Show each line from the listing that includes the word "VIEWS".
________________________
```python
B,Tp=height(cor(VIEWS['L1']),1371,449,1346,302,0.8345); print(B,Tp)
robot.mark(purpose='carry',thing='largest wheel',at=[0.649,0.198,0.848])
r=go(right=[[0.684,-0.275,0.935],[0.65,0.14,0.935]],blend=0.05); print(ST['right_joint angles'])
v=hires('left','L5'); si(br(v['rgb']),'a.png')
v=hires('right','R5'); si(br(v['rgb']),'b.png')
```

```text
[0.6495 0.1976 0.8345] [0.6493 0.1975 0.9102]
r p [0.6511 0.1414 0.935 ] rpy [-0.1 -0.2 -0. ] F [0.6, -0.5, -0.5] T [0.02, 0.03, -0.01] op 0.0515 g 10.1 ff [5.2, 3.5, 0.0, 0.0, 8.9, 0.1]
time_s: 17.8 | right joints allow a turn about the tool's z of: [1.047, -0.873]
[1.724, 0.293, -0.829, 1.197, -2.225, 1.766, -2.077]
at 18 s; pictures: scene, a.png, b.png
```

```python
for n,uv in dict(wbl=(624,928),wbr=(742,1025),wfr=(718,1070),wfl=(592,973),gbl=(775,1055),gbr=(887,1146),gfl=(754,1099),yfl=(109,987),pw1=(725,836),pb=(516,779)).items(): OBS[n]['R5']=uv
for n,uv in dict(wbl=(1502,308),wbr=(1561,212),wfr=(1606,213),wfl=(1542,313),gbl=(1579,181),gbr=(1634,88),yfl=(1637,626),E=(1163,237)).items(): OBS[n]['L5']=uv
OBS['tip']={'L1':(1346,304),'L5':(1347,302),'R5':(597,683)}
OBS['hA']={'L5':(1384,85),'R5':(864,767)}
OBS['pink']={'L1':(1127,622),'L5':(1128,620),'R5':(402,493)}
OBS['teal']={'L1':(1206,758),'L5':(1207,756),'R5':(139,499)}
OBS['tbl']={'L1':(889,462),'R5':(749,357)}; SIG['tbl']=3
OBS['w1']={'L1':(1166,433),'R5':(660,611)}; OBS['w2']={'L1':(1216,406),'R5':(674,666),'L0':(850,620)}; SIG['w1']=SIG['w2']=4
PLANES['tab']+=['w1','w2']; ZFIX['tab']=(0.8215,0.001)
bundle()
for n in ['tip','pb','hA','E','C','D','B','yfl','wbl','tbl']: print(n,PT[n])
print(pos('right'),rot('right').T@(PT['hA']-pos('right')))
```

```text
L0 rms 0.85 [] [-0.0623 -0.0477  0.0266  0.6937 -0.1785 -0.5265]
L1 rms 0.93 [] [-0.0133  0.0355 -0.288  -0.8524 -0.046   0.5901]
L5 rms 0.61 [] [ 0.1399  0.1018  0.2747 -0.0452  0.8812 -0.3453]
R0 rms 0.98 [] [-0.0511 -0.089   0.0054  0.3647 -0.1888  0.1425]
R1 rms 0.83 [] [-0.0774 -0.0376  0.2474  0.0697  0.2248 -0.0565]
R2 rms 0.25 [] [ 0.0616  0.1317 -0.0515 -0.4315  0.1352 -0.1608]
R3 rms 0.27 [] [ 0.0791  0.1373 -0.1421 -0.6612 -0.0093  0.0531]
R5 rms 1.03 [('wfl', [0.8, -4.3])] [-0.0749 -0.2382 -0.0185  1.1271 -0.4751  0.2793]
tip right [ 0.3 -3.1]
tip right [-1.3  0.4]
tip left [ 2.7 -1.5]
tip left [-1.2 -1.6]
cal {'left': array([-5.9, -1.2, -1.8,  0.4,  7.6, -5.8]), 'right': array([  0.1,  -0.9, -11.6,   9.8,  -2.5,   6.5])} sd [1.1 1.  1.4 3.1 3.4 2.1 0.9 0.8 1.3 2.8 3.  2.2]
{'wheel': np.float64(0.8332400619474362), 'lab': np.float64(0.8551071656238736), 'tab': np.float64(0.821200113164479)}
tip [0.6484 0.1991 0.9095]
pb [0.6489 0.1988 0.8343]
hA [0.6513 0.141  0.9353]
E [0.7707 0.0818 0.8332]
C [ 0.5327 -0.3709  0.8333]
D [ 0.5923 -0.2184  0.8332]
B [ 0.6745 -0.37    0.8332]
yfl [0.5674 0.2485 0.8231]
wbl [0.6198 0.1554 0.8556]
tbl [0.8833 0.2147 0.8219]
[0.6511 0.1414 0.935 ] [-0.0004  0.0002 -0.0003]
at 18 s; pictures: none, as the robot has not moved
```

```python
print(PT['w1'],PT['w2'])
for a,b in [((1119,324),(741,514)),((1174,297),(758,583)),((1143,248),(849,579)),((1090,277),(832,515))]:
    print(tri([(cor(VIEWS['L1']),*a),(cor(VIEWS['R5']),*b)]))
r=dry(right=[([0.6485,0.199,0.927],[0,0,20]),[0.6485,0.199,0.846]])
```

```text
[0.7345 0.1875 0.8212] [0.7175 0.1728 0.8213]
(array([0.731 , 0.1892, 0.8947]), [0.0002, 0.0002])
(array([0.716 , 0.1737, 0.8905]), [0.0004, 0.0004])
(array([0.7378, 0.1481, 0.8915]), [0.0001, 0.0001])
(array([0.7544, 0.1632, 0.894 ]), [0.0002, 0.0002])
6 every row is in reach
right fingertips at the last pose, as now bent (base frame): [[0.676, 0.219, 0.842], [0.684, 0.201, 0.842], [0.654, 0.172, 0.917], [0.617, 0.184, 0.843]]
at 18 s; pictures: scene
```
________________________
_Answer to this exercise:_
B,Tp=height(cor(VIEWS['L1']),1371,449,1346,302,0.8345); print(B,Tp)
    print(tri([(cor(VIEWS['L1']),*a),(cor(VIEWS['R5']),*b)]))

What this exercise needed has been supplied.